Cost-Utility Analysis of Once-Weekly Semaglutide, Dulaglutide, and Exenatide for Type 2 Diabetes Patients Receiving Metformin-Based Background Therapy in China.
Front Pharmacol · 2022
Last updated 2026-05-28A 40-year study compared three GLP-1 drugs—semaglutide, dulaglutide, and exenatide—for type 2 diabetes patients already taking metformin. Dulaglutide provided slightly more quality-adjusted life years (9.5968) at a lower total cost ($24,931) than the other two drugs. Semaglutide and exenatide would need price cuts of 57.67% and 70.34%, respectively, to match dulaglutide’s cost-effectiveness.
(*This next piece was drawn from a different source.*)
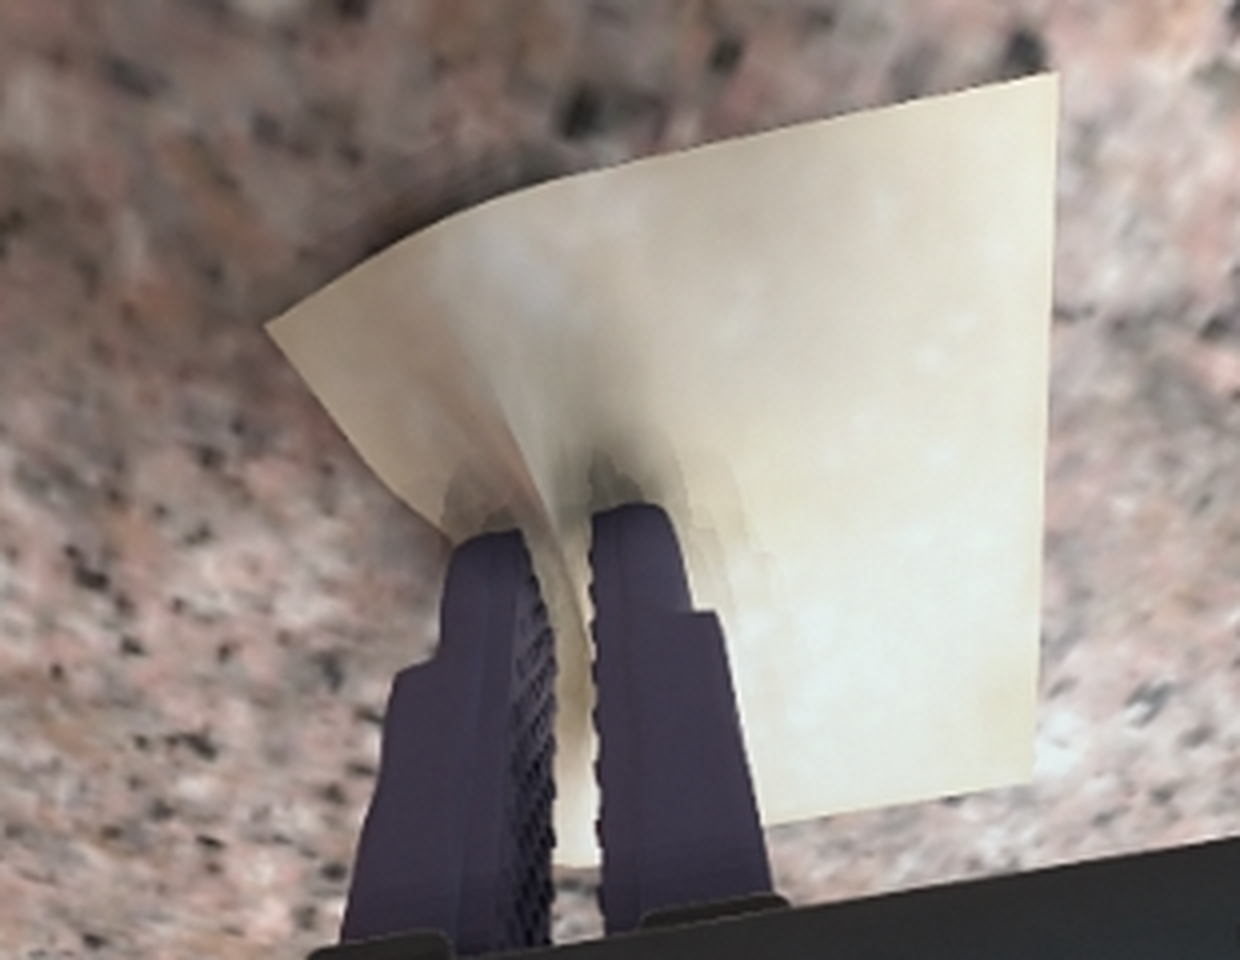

AI summary of the abstract below.
| Journal | Front Pharmacol, 2022 |
|---|---|
| Citations | 7 |
| Relative citation ratio | 0.91 |
| NIH percentile | 47 |
| Molecules | semaglutide, dulaglutide, exenatide |
| Conditions studied | Type 2 Diabetes |
Abstract
The substantial financial burden associated with type 2 diabetes (T2D) over a lifetime cannot be neglected. Therefore, the objective of this study was to evaluate the pharmacoeconomic value of three once-weekly GLP-1 RAs, namely subcutaneous semaglutide (sc. SEMA), dulaglutide (DULA), and extended-release exenatide (e-r EXEN), in treating patients with T2D that cannot be controlled with metformin-based background therapy, and to find a suitable price reduction for non-cost-effective medications, to provide reasonable recommendations to the administration for adjusting drug prices. The baseline characteristics of the simulation patient cohort were sourced from a comprehensive meta-analysis synthesizing 453 trials evaluating 21 hypoglycemic agents from nine categories of drugs. The UKPDS OM2 was applied to project the long-term effectiveness and costs from a Chinese health care provider's perspective. After cost-utility analysis, the reasonable price adjustment of non-cost-effective options was explored via binary search. Uncertainty was measured by means of sensitivity analysis. After a 40-year simulation, the sc. SEMA, DULA, and e-r EXEN groups yielded 9.6315, 9.5968, and 9.5895 quality-adjusted life years (QALYs), respectively. In terms of expenditure, the total costs for the sc. SEMA, DULA, and e-r EXEN groups were $42012.47, $24931.27, and $40264.80, respectively. DULA was dominant over e-r EXEN due to the higher QALYs and lower total costs. The ICURs of sc. SEMA vs. DULA and sc. SEMA vs. e-r EXEN were $492994.72/QALY and $41622.69/QALY (ICUR > λ), respectively, indicating that sc. SEMA was not more cost-effective than DULA or e-r EXEN. The INMB and absolute NMB yielded the same conclusions which were robust to one-way, scenario, and probabilistic sensitivity analyses. After several assumptions in the binary search, sc. SEMA and e-r EXEN appear to become cost-effective when their annual costs are decreased by 57.67% and 70.34%, respectively, with DULA as a counterpart. From the cost-utility analysis, DULA appears to be the most cost-effective option among sc. SEMA, DULA, and e-r EXEN for the treatment of patients with T2D receiving metformin-based background therapy. With a 57.67% or 70.34% reduction in cost, sc. SEMA or e-r EXEN, respectively, would become as cost-effective as DULA in China.